Landesforstpräsident Hempfling berichtet, dass im Staatswald rund 96 Prozent der erkannten Schäden im vorigen Jahr beseitigt wurden, in den übrigen Wäldern mindestens drei Viertel. Der Staatsbetrieb unterstütze die privaten Waldbesitzer, im Internet informiert er über ein Waldbesitzer-Portal. Hempfling fordert sie auf, ihre Wälder zu kontrollieren: „auch wenn Sie im Dezember schon einmal dort waren“. Bei frischem Befall müssten die Stämme so schnell wie möglich aus dem Wald geschafft werden. Sonst griffen die Käfer auch auf gesunde Bäume über.

Nach dem Rekordschaden des Jahres 2019 mit 2,2 Millionen Kubikmeter Schadholz fielen voriges Jahr noch einmal 1.8 Millionen an.

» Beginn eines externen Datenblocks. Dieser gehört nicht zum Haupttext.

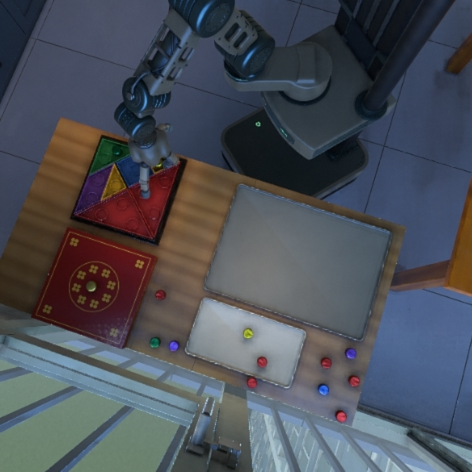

Nach drei Jahren Dürre fehlt laut Hempfling trotz des nassen Winters noch Reserve in tieferen Schichten, aus denen die Bäume Wasser ziehen. Doch wenigstens habe es keine schweren Stürme oder Schneebruch mehr gegeben.

Forstbetriebsgemeinschaft erleichtert die Arbeit

Werner Puppe hat es beim Sägen und Aufforsten leichter als manche Kleinwaldbesitzer, weil er zu einer Forstbetriebsgemeinschaft gehört. Die 69 Mitglieder können ihr Holz gebündelt verkaufen und finden auch leichter einen Dienstleister als jemand mit wenigen Hektar Wald. Doch Puppes Forstbetriebsgemeinschaft ist im Kreis Nordsachsen die einzige. In Sachsen gibt es 22.

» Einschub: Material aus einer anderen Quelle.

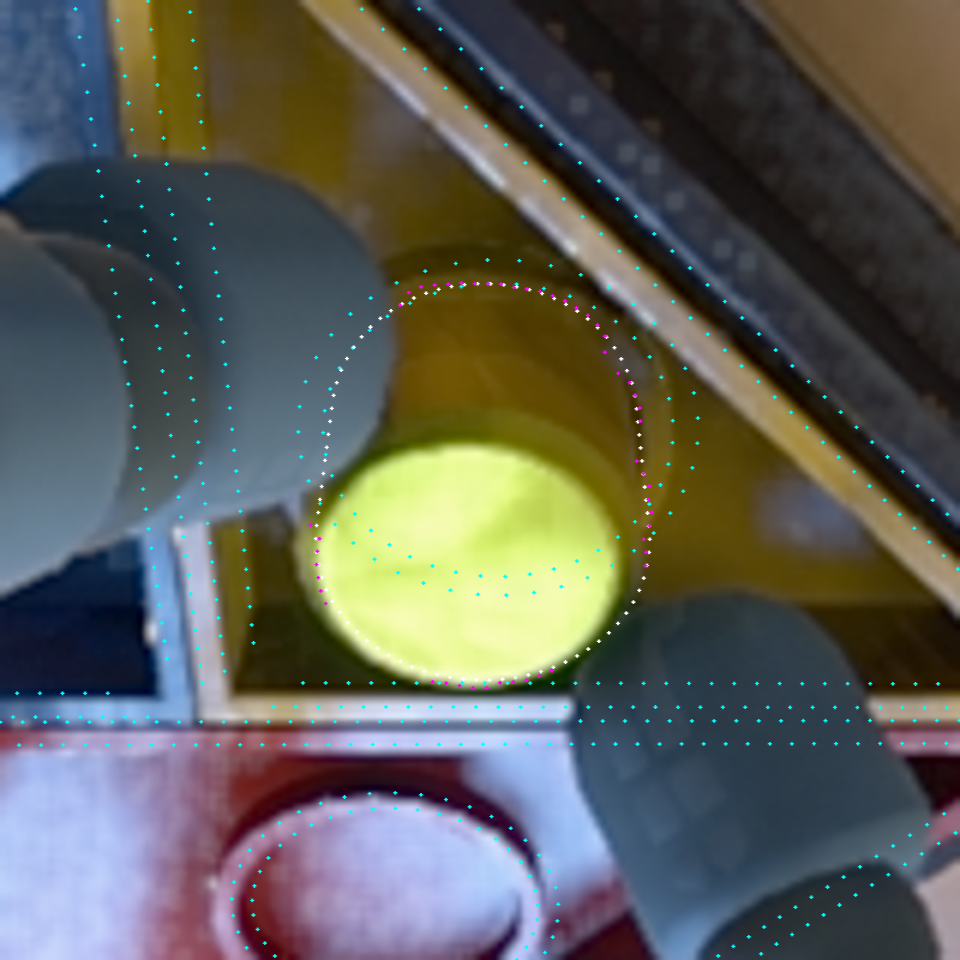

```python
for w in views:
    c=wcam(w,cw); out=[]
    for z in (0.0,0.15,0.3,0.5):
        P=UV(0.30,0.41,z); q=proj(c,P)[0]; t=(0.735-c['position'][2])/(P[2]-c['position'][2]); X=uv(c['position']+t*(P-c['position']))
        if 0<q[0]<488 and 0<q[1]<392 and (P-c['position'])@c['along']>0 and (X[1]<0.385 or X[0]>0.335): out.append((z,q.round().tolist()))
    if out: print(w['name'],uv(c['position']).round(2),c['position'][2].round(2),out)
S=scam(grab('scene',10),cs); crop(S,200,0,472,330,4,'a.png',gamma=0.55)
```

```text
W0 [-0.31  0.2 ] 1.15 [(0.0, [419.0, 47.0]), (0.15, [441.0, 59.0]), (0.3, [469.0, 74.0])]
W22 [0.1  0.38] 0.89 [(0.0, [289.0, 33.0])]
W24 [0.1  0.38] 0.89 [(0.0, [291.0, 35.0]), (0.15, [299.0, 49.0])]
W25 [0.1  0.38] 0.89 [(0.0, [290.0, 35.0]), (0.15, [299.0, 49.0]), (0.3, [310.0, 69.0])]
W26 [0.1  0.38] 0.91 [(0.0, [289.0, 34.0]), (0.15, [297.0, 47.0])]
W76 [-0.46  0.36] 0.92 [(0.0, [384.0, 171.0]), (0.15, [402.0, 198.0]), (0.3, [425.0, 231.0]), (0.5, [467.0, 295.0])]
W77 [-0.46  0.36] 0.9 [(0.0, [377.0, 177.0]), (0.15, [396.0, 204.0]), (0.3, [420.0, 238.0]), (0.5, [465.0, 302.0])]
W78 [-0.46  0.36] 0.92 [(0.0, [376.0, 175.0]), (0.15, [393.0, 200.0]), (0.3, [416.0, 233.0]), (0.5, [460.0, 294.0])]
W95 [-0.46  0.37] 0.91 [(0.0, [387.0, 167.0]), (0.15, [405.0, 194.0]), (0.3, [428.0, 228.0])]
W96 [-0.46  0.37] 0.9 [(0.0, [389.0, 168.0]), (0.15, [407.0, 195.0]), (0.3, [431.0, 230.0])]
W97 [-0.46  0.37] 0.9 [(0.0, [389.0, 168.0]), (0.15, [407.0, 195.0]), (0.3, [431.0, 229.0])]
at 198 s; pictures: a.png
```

Nur 1.650 von 85.000 privaten Waldbesitzern in Sachsen sind Mitglied einer solchen Forstbetriebsgemeinschaft. In Süddeutschland sind sie stärker verbreitet. Laut Puppe gab es nach der Wende in Sachsen oft Vorbehalte gegen Zusammenschlüsse, wegen schlechter Erfahrungen mit Kollektivierung in der DDR. Zudem seien viele Waldbesitzer Erben oder Erbengemeinschaften, die wenig mit ihren Bäumen zu tun hätten. Doch nun meldeten sich häufiger Interessenten bei ihm – eine Folge der Waldschäden.